Showing posts with label LinkedIn. Show all posts
Showing posts with label LinkedIn. Show all posts

Friday, April 27, 2012

The Canonical Me

Image: ©Marvel Comics
What is the optimal web page to use as your canonical link? Which one best represents you when sharing to others?

First impressions do count. Currently I am presenting a broad spread of online initial impressions. I have been thinking about how best to manage, streamline and rationalise these.

My thinking has always been that this blog functions as my canonical page. My personalised URL aidenkenny.me already points here. However it is important to regularly question my assumptions and correct course accordingly. Online conventions and mores never stand still.
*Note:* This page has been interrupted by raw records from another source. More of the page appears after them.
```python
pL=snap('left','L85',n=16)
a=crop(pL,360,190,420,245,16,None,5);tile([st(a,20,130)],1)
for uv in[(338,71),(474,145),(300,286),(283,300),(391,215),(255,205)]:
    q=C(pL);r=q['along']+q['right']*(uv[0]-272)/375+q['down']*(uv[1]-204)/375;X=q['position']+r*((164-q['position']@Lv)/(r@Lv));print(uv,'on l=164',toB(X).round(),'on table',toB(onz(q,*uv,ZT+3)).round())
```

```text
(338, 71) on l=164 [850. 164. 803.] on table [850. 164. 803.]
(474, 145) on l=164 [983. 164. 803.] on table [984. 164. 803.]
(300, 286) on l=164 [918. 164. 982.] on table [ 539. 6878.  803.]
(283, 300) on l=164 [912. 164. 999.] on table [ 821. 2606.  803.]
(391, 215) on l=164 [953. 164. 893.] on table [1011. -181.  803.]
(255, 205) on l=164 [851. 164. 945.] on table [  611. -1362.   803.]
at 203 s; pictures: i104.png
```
Eight years later, is a blog still the best front door into my online presence?

The common failing of all blogs (implicit in their structure) is that anyone arriving here for the first time is faced with the topmost entry of an eight-year stack of content. Depending on the nature of the particular post, the overall nature and intent of this blog is not always going to be as clear as it ought to be. There is no top-level overview or effective introduction. If this blog were not to serve as my default destination page in future, what are my alternative options?

The About.Me service attempts to address this issue, providing one simple landing page that contextualises and links to most of my online presences, Indeed my About.Me page is still the only link that I use in my Gmail footer. That page does update with my various feeds, but it has always seemed underwhelming to me for unquantifiable reasons. Most tellingly, I keep intending to go over there and freshen up the visuals and rewrite my bio, but I can never find any compelling reason to do so.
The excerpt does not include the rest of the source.